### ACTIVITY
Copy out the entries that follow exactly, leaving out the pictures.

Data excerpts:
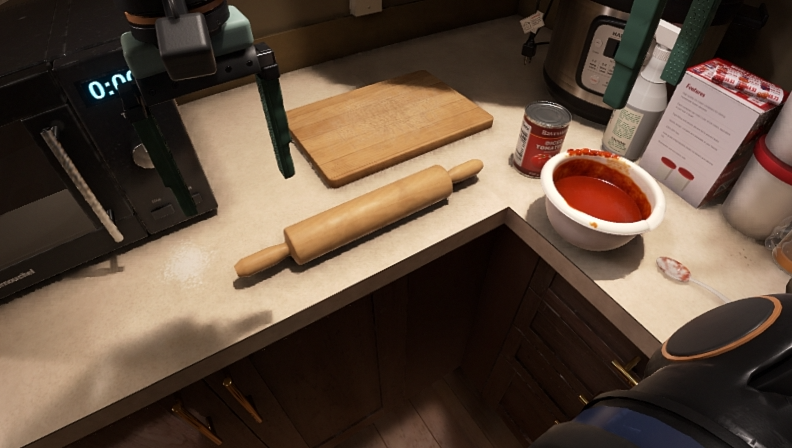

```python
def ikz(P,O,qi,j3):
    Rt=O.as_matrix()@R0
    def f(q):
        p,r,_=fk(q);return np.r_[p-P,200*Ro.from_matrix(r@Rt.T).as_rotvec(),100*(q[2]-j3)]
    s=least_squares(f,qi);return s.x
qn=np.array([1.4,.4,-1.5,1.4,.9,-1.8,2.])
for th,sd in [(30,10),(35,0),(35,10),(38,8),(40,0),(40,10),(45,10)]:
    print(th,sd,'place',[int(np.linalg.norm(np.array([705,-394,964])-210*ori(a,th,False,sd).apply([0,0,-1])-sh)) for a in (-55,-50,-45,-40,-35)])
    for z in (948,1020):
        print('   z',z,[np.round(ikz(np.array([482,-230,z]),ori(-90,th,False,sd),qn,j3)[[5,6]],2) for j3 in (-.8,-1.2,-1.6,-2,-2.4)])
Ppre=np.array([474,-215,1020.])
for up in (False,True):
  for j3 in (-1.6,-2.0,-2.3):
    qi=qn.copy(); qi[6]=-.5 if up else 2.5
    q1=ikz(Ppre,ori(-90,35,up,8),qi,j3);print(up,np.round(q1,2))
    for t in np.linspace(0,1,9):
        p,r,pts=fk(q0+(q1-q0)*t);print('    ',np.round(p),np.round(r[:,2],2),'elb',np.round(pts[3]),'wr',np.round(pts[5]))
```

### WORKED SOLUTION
```python
def ikz(P,O,qi,j3):
    Rt=O.as_matrix()@R0
    def f(q):
        p,r,_=fk(q);return np.r_[p-P,200*Ro.from_matrix(r@Rt.T).as_rotvec(),100*(q[2]-j3)]
    s=least_squares(f,qi);return s.x
qn=np.array([1.4,.4,-1.5,1.4,.9,-1.8,2.])
for th,sd in [(30,10),(35,0),(35,10),(38,8),(40,0),(40,10),(45,10)]:
    print(th,sd,'place',[int(np.linalg.norm(np.array([705,-394,964])-210*ori(a,th,False,sd).apply([0,0,-1])-sh)) for a in (-55,-50,-45,-40,-35)])
    for z in (948,1020):
        print('   z',z,[np.round(ikz(np.array([482,-230,z]),ori(-90,th,False,sd),qn,j3)[[5,6]],2) for j3 in (-.8,-1.2,-1.6,-2,-2.4)])
Ppre=np.array([474,-215,1020.])
for up in (False,True):
  for j3 in (-1.6,-2.0,-2.3):
    qi=qn.copy(); qi[6]=-.5 if up else 2.5
    q1=ikz(Ppre,ori(-90,35,up,8),qi,j3);print(up,np.round(q1,2))
    for t in np.linspace(0,1,9):
        p,r,pts=fk(q0+(q1-q0)*t);print('    ',np.round(p),np.round(r[:,2],2),'elb',np.round(pts[3]),'wr',np.round(pts[5]))
```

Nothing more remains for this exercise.